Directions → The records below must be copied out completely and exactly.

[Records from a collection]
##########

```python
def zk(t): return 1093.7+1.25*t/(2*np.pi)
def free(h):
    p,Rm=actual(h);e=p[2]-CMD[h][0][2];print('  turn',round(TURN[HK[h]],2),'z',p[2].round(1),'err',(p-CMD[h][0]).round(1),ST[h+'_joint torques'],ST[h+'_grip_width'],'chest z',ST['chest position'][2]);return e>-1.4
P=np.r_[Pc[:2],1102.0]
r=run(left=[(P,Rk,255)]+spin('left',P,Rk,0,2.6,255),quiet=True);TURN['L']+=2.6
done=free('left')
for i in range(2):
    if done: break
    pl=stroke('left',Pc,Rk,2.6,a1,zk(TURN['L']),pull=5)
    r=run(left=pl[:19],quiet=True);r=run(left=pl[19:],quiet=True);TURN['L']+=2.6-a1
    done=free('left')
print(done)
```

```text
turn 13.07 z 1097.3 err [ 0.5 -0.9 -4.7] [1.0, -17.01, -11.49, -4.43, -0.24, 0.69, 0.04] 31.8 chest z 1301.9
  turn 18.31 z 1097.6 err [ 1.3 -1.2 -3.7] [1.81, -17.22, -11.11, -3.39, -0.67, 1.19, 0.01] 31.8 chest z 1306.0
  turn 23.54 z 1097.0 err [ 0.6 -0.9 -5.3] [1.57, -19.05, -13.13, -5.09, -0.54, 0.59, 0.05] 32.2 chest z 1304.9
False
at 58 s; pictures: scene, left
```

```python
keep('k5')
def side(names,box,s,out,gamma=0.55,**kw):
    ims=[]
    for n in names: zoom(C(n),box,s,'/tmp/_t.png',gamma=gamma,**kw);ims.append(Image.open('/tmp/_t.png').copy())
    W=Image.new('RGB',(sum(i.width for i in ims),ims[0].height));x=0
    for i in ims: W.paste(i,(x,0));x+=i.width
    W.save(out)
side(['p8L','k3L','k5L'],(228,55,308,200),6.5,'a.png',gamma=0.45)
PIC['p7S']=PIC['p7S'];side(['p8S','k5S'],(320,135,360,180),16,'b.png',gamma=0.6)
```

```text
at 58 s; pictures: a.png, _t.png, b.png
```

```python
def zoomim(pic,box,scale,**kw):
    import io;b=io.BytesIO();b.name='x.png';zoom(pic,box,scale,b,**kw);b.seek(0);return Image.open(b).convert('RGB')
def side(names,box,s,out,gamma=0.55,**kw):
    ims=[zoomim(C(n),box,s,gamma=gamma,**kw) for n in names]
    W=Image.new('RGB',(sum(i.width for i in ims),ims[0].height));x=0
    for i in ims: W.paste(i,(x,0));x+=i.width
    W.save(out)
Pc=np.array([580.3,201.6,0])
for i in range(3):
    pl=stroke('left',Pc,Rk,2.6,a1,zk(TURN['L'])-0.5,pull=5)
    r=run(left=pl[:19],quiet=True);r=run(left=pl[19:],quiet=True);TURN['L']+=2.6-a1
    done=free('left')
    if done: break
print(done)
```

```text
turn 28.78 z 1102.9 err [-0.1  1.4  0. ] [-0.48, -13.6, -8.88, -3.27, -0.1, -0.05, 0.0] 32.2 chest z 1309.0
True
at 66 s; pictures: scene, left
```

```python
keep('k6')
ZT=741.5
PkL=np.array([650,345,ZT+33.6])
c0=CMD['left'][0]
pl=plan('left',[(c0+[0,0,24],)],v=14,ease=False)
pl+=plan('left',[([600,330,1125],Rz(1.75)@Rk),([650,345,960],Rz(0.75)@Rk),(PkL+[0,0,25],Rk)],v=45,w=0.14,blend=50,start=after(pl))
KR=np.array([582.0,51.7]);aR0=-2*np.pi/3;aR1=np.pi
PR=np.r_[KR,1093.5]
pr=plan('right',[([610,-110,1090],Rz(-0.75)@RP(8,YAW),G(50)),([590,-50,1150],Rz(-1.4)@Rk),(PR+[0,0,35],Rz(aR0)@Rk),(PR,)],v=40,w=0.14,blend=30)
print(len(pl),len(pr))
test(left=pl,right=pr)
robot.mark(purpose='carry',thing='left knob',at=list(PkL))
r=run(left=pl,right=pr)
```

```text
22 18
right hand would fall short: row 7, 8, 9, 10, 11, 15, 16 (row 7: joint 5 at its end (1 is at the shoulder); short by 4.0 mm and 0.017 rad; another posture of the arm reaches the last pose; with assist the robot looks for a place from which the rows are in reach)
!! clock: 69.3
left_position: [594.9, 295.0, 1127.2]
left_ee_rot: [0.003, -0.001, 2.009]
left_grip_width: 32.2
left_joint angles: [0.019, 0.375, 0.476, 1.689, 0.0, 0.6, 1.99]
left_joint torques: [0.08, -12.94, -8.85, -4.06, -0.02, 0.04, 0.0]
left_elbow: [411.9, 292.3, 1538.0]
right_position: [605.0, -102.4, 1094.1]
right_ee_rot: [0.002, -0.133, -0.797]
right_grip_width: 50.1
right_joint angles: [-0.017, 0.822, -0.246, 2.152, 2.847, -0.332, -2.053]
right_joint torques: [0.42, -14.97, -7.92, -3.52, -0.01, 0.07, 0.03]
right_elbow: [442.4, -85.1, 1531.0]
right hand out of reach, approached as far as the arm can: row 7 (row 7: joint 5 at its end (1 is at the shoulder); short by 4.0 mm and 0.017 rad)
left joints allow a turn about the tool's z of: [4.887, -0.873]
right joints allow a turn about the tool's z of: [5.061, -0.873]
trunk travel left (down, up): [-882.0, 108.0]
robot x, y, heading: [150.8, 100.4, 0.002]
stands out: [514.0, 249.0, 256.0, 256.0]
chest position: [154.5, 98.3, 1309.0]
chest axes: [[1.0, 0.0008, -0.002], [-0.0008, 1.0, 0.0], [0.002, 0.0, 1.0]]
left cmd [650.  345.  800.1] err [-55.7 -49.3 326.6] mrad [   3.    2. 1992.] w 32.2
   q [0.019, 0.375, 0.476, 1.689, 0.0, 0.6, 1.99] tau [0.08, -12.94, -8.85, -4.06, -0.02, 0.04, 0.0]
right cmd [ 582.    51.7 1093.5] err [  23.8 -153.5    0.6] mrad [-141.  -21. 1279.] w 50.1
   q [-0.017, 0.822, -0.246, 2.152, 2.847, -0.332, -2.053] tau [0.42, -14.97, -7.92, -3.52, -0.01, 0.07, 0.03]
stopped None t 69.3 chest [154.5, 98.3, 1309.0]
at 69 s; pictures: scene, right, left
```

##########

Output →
```python
def zk(t): return 1093.7+1.25*t/(2*np.pi)
def free(h):
    p,Rm=actual(h);e=p[2]-CMD[h][0][2];print('  turn',round(TURN[HK[h]],2),'z',p[2].round(1),'err',(p-CMD[h][0]).round(1),ST[h+'_joint torques'],ST[h+'_grip_width'],'chest z',ST['chest position'][2]);return e>-1.4
P=np.r_[Pc[:2],1102.0]
r=run(left=[(P,Rk,255)]+spin('left',P,Rk,0,2.6,255),quiet=True);TURN['L']+=2.6
done=free('left')
for i in range(2):
    if done: break
    pl=stroke('left',Pc,Rk,2.6,a1,zk(TURN['L']),pull=5)
    r=run(left=pl[:19],quiet=True);r=run(left=pl[19:],quiet=True);TURN['L']+=2.6-a1
    done=free('left')
print(done)
```

```text
turn 13.07 z 1097.3 err [ 0.5 -0.9 -4.7] [1.0, -17.01, -11.49, -4.43, -0.24, 0.69, 0.04] 31.8 chest z 1301.9
  turn 18.31 z 1097.6 err [ 1.3 -1.2 -3.7] [1.81, -17.22, -11.11, -3.39, -0.67, 1.19, 0.01] 31.8 chest z 1306.0
  turn 23.54 z 1097.0 err [ 0.6 -0.9 -5.3] [1.57, -19.05, -13.13, -5.09, -0.54, 0.59, 0.05] 32.2 chest z 1304.9
False
at 58 s; pictures: scene, left
```

```python
keep('k5')
def side(names,box,s,out,gamma=0.55,**kw):
    ims=[]
    for n in names: zoom(C(n),box,s,'/tmp/_t.png',gamma=gamma,**kw);ims.append(Image.open('/tmp/_t.png').copy())
    W=Image.new('RGB',(sum(i.width for i in ims),ims[0].height));x=0
    for i in ims: W.paste(i,(x,0));x+=i.width
    W.save(out)
side(['p8L','k3L','k5L'],(228,55,308,200),6.5,'a.png',gamma=0.45)
PIC['p7S']=PIC['p7S'];side(['p8S','k5S'],(320,135,360,180),16,'b.png',gamma=0.6)
```

```text
at 58 s; pictures: a.png, _t.png, b.png
```

```python
def zoomim(pic,box,scale,**kw):
    import io;b=io.BytesIO();b.name='x.png';zoom(pic,box,scale,b,**kw);b.seek(0);return Image.open(b).convert('RGB')
def side(names,box,s,out,gamma=0.55,**kw):
    ims=[zoomim(C(n),box,s,gamma=gamma,**kw) for n in names]
    W=Image.new('RGB',(sum(i.width for i in ims),ims[0].height));x=0
    for i in ims: W.paste(i,(x,0));x+=i.width
    W.save(out)
Pc=np.array([580.3,201.6,0])
for i in range(3):
    pl=stroke('left',Pc,Rk,2.6,a1,zk(TURN['L'])-0.5,pull=5)
    r=run(left=pl[:19],quiet=True);r=run(left=pl[19:],quiet=True);TURN['L']+=2.6-a1
    done=free('left')
    if done: break
print(done)
```

```text
turn 28.78 z 1102.9 err [-0.1  1.4  0. ] [-0.48, -13.6, -8.88, -3.27, -0.1, -0.05, 0.0] 32.2 chest z 1309.0
True
at 66 s; pictures: scene, left
```

```python
keep('k6')
ZT=741.5
PkL=np.array([650,345,ZT+33.6])
c0=CMD['left'][0]
pl=plan('left',[(c0+[0,0,24],)],v=14,ease=False)
pl+=plan('left',[([600,330,1125],Rz(1.75)@Rk),([650,345,960],Rz(0.75)@Rk),(PkL+[0,0,25],Rk)],v=45,w=0.14,blend=50,start=after(pl))
KR=np.array([582.0,51.7]);aR0=-2*np.pi/3;aR1=np.pi
PR=np.r_[KR,1093.5]
pr=plan('right',[([610,-110,1090],Rz(-0.75)@RP(8,YAW),G(50)),([590,-50,1150],Rz(-1.4)@Rk),(PR+[0,0,35],Rz(aR0)@Rk),(PR,)],v=40,w=0.14,blend=30)
print(len(pl),len(pr))
test(left=pl,right=pr)
robot.mark(purpose='carry',thing='left knob',at=list(PkL))
r=run(left=pl,right=pr)
```

```text
22 18
right hand would fall short: row 7, 8, 9, 10, 11, 15, 16 (row 7: joint 5 at its end (1 is at the shoulder); short by 4.0 mm and 0.017 rad; another posture of the arm reaches the last pose; with assist the robot looks for a place from which the rows are in reach)
!! clock: 69.3
left_position: [594.9, 295.0, 1127.2]
left_ee_rot: [0.003, -0.001, 2.009]
left_grip_width: 32.2
left_joint angles: [0.019, 0.375, 0.476, 1.689, 0.0, 0.6, 1.99]
left_joint torques: [0.08, -12.94, -8.85, -4.06, -0.02, 0.04, 0.0]
left_elbow: [411.9, 292.3, 1538.0]
right_position: [605.0, -102.4, 1094.1]
right_ee_rot: [0.002, -0.133, -0.797]
right_grip_width: 50.1
right_joint angles: [-0.017, 0.822, -0.246, 2.152, 2.847, -0.332, -2.053]
right_joint torques: [0.42, -14.97, -7.92, -3.52, -0.01, 0.07, 0.03]
right_elbow: [442.4, -85.1, 1531.0]
right hand out of reach, approached as far as the arm can: row 7 (row 7: joint 5 at its end (1 is at the shoulder); short by 4.0 mm and 0.017 rad)
left joints allow a turn about the tool's z of: [4.887, -0.873]
right joints allow a turn about the tool's z of: [5.061, -0.873]
trunk travel left (down, up): [-882.0, 108.0]
robot x, y, heading: [150.8, 100.4, 0.002]
stands out: [514.0, 249.0, 256.0, 256.0]
chest position: [154.5, 98.3, 1309.0]
chest axes: [[1.0, 0.0008, -0.002], [-0.0008, 1.0, 0.0], [0.002, 0.0, 1.0]]
left cmd [650.  345.  800.1] err [-55.7 -49.3 326.6] mrad [   3.    2. 1992.] w 32.2
   q [0.019, 0.375, 0.476, 1.689, 0.0, 0.6, 1.99] tau [0.08, -12.94, -8.85, -4.06, -0.02, 0.04, 0.0]
right cmd [ 582.    51.7 1093.5] err [  23.8 -153.5    0.6] mrad [-141.  -21. 1279.] w 50.1
   q [-0.017, 0.822, -0.246, 2.152, 2.847, -0.332, -2.053] tau [0.42, -14.97, -7.92, -3.52, -0.01, 0.07, 0.03]
stopped None t 69.3 chest [154.5, 98.3, 1309.0]
at 69 s; pictures: scene, right, left
```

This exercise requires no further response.